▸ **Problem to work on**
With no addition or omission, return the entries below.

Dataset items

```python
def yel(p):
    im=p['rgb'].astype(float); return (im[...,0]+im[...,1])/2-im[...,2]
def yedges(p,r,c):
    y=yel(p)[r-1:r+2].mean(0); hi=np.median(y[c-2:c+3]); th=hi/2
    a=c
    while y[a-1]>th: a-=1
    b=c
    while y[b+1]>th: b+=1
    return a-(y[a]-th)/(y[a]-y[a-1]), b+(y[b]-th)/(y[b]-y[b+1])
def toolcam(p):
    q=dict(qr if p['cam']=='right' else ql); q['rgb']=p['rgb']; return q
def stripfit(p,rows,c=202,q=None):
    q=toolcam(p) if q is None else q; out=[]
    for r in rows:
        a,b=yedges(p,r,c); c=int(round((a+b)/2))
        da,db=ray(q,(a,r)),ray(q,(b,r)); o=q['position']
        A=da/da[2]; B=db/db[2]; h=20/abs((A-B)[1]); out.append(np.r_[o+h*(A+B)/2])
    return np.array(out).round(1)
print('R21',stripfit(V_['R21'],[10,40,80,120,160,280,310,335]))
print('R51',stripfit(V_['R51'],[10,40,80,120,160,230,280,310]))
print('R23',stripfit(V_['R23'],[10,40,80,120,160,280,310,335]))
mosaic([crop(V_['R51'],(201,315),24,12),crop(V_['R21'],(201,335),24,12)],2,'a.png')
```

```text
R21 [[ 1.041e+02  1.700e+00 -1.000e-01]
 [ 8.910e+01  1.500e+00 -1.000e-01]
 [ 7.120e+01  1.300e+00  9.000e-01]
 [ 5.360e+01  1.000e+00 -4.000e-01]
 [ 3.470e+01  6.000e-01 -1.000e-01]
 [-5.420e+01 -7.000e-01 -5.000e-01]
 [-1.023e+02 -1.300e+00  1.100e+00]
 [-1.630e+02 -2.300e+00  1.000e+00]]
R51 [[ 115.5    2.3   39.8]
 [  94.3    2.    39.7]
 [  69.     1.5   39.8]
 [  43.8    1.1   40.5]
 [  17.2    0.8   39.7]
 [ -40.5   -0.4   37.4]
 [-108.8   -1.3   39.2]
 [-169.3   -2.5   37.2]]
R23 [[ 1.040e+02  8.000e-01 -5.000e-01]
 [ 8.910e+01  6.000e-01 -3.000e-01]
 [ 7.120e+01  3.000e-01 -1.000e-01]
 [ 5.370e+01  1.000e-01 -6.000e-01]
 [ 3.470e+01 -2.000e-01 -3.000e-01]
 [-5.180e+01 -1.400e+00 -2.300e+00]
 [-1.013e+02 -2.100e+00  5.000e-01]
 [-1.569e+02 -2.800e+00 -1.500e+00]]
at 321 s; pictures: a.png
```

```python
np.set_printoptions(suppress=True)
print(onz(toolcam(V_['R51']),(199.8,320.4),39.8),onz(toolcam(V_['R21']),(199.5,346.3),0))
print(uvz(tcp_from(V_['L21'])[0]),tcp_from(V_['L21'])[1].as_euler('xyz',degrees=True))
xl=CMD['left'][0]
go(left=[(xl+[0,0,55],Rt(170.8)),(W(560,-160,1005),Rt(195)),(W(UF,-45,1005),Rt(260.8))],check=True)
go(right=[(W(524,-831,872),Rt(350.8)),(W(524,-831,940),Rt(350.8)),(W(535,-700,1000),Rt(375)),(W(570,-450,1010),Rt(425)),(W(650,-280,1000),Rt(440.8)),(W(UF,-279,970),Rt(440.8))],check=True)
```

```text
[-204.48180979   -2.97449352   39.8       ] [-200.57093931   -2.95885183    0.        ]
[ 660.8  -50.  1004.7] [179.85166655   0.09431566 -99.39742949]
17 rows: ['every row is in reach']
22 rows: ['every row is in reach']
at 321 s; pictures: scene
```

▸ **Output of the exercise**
```python
def yel(p):
    im=p['rgb'].astype(float); return (im[...,0]+im[...,1])/2-im[...,2]
def yedges(p,r,c):
    y=yel(p)[r-1:r+2].mean(0); hi=np.median(y[c-2:c+3]); th=hi/2
    a=c
    while y[a-1]>th: a-=1
    b=c
    while y[b+1]>th: b+=1
    return a-(y[a]-th)/(y[a]-y[a-1]), b+(y[b]-th)/(y[b]-y[b+1])
def toolcam(p):
    q=dict(qr if p['cam']=='right' else ql); q['rgb']=p['rgb']; return q
def stripfit(p,rows,c=202,q=None):
    q=toolcam(p) if q is None else q; out=[]
    for r in rows:
        a,b=yedges(p,r,c); c=int(round((a+b)/2))
        da,db=ray(q,(a,r)),ray(q,(b,r)); o=q['position']
        A=da/da[2]; B=db/db[2]; h=20/abs((A-B)[1]); out.append(np.r_[o+h*(A+B)/2])
    return np.array(out).round(1)
print('R21',stripfit(V_['R21'],[10,40,80,120,160,280,310,335]))
print('R51',stripfit(V_['R51'],[10,40,80,120,160,230,280,310]))
print('R23',stripfit(V_['R23'],[10,40,80,120,160,280,310,335]))
mosaic([crop(V_['R51'],(201,315),24,12),crop(V_['R21'],(201,335),24,12)],2,'a.png')
```

```text
R21 [[ 1.041e+02  1.700e+00 -1.000e-01]
 [ 8.910e+01  1.500e+00 -1.000e-01]
 [ 7.120e+01  1.300e+00  9.000e-01]
 [ 5.360e+01  1.000e+00 -4.000e-01]
 [ 3.470e+01  6.000e-01 -1.000e-01]
 [-5.420e+01 -7.000e-01 -5.000e-01]
 [-1.023e+02 -1.300e+00  1.100e+00]
 [-1.630e+02 -2.300e+00  1.000e+00]]
R51 [[ 115.5    2.3   39.8]
 [  94.3    2.    39.7]
 [  69.     1.5   39.8]
 [  43.8    1.1   40.5]
 [  17.2    0.8   39.7]
 [ -40.5   -0.4   37.4]
 [-108.8   -1.3   39.2]
 [-169.3   -2.5   37.2]]
R23 [[ 1.040e+02  8.000e-01 -5.000e-01]
 [ 8.910e+01  6.000e-01 -3.000e-01]
 [ 7.120e+01  3.000e-01 -1.000e-01]
 [ 5.370e+01  1.000e-01 -6.000e-01]
 [ 3.470e+01 -2.000e-01 -3.000e-01]
 [-5.180e+01 -1.400e+00 -2.300e+00]
 [-1.013e+02 -2.100e+00  5.000e-01]
 [-1.569e+02 -2.800e+00 -1.500e+00]]
at 321 s; pictures: a.png
```

```python
np.set_printoptions(suppress=True)
print(onz(toolcam(V_['R51']),(199.8,320.4),39.8),onz(toolcam(V_['R21']),(199.5,346.3),0))
print(uvz(tcp_from(V_['L21'])[0]),tcp_from(V_['L21'])[1].as_euler('xyz',degrees=True))
xl=CMD['left'][0]
go(left=[(xl+[0,0,55],Rt(170.8)),(W(560,-160,1005),Rt(195)),(W(UF,-45,1005),Rt(260.8))],check=True)
go(right=[(W(524,-831,872),Rt(350.8)),(W(524,-831,940),Rt(350.8)),(W(535,-700,1000),Rt(375)),(W(570,-450,1010),Rt(425)),(W(650,-280,1000),Rt(440.8)),(W(UF,-279,970),Rt(440.8))],check=True)
```

```text
[-204.48180979   -2.97449352   39.8       ] [-200.57093931   -2.95885183    0.        ]
[ 660.8  -50.  1004.7] [179.85166655   0.09431566 -99.39742949]
17 rows: ['every row is in reach']
22 rows: ['every row is in reach']
at 321 s; pictures: scene
```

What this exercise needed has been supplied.